Костя посмотрел в ту сторону, куда указывал хозяин. Он увидел крыши многочисленных домов большой деревни, а в стороне от них — немалого размера барский дом. Вскоре они уже подъезжали к нему. Константин видел перед собою барское строение с множеством пристроек, башенок, сеней, где за всей этой архитектурной неразберихой невозможно было определить, где же главный фасад усадьбы. Только когда приблизились к высокому крыльцу, козырек которого держался на двух резных витых столбах, стало понятно, что прибыли к лицевой части дома.
У крыльца при помощи скакавших позади пятерых холопов «большие люди» спешились. Даже Константину холоп поддержал стремя и под локоть подхватил.
— За коня своего не тревожься, — сказал Бутырин. — На конюшню его отведут, она у меня на задах стоит. Овса дадут, ячменя. Холопы его почистят, напоят. Сумы при нем же будут. Ничего из них не украдут, не беспокойся! Мы же с тобой в дом пройдем. Вон уж супружница моя вышла нас встречать с тремя моими дочерьми.
Стали подниматься на крыльцо, на широкой площадке которого стояла боярыня в узорчатом салопе и с высокой кичкой на голове. Полная женщина была под стать супругу. Когда хозяин с гостем на ступени крыльца вступил, она заполошно заголосила, протягивая к мужу руки:
— Голубь мой ненаглядный, сокол мой любезный! Вернулся-таки с охоты на зверя лютого! Целехонький вернулся!
— Вернулся, мать, вернулся! — тяжело дыша, поддерживаемый с двух сторон холопами, отвечал Бутырин. — Если б не милый гость мой, Константин Иваныч, лежать бы мне сейчас на лесной поляне растерзанным медведем! Ведь не уложил я его выстрелом первым выстрелом своим, а из второй пищали промах дал! Зверь уж почти и дотянулся лапой до меня, но Константин Иваныч меткой пулей сразил его! Молиться до гробовой доски будете за Константин Иваныча из рода Росиных — запомнили аль нет?!
Вместо ответа и супружница боярина, и все три дочери его заголосили, запричитали, всплескивая руками и поочередно бросаясь к спасенному от смертельной опасности мужу и отцу.
Бутырин же грубо женщин оттолкнул, грозно им сказал:
— Чего ревете, дуры! В ноги спасителю поклонитесь! Вон он сам стоит да смотрит на вас, дурех! Ну, кланяйтесь, а после пусть Дуня за вином слетает да хоть грушу медовую на заедку гостю принесет, да в губы его опосля поцелует!
Все четыре женщины усердно исполнили приказ повелителя поместья — коснувшись правой рукою выскобленных до белизны досок крыльца, разом поклонились гостю, и тут же самая, молодая и пригожая дочь Бутырина бросилась в дом.

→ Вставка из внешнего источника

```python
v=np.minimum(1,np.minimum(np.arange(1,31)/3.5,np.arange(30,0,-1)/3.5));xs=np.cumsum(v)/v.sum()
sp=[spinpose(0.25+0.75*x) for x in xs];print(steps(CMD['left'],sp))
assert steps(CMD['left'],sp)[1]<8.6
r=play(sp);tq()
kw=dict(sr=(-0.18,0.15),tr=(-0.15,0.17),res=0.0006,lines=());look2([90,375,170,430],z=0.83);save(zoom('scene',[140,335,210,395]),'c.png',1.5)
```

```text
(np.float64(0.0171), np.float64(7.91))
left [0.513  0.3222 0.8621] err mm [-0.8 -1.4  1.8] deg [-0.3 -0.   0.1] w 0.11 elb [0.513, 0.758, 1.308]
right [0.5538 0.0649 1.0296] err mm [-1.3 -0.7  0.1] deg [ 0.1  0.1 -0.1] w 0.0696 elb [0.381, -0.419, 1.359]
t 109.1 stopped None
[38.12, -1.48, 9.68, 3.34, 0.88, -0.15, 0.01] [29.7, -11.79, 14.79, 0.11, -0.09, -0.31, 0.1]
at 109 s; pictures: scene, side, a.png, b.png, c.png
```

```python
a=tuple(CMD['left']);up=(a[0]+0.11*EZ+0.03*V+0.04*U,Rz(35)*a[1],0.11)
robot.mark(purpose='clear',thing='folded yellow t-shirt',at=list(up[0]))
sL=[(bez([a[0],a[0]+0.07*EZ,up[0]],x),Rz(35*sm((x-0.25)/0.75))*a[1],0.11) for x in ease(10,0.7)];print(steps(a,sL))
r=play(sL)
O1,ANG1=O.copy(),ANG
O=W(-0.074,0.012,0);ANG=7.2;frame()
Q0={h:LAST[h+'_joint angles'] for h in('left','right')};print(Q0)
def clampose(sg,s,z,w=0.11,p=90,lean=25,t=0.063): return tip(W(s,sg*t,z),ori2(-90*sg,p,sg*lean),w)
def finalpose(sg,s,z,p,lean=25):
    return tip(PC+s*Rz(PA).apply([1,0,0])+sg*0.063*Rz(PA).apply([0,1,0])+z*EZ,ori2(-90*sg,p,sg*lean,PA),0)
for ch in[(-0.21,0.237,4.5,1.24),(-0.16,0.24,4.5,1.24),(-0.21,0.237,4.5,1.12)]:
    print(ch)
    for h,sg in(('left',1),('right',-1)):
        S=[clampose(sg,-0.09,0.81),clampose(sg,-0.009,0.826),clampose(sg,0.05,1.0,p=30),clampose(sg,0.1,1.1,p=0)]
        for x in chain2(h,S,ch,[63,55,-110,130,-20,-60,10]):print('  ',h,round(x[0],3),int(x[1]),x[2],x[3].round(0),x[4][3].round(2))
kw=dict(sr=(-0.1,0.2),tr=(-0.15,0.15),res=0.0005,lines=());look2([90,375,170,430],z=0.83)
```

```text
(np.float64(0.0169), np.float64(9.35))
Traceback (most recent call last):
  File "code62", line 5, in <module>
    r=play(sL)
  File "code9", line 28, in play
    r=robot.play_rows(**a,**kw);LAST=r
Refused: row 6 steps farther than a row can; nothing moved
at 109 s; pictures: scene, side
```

Боярин сказал Косте:
— Постой маленько Константин Иваныч! У меня так принято — самых важных и почетных своих гостей не в горнице встречаю, а на ли только иконы великолепной работы — византийские и древнерусские, помещенные в чеканные позолоченные оклады, с ликами Бога и святых, озаренными огнями лампад горящих.
Но вот дошли они до комнаты, перед которой Бутырин немного приостановился и сказал:
— Константин Иваныч, мое оружие твоему и в подметки не годится. Но все ж взгляни, не обессудь, что собрали мои отчичи и дедичи, да и я сам собирал, ибо к оружию хорошему пристрастие имею. Ведь я в последнюю войну, когда с ливонцами бились, ходил под самый Ревель. Много понабрал я там ратного припасу — да домой привез.
Сказав так, он дверь открыл.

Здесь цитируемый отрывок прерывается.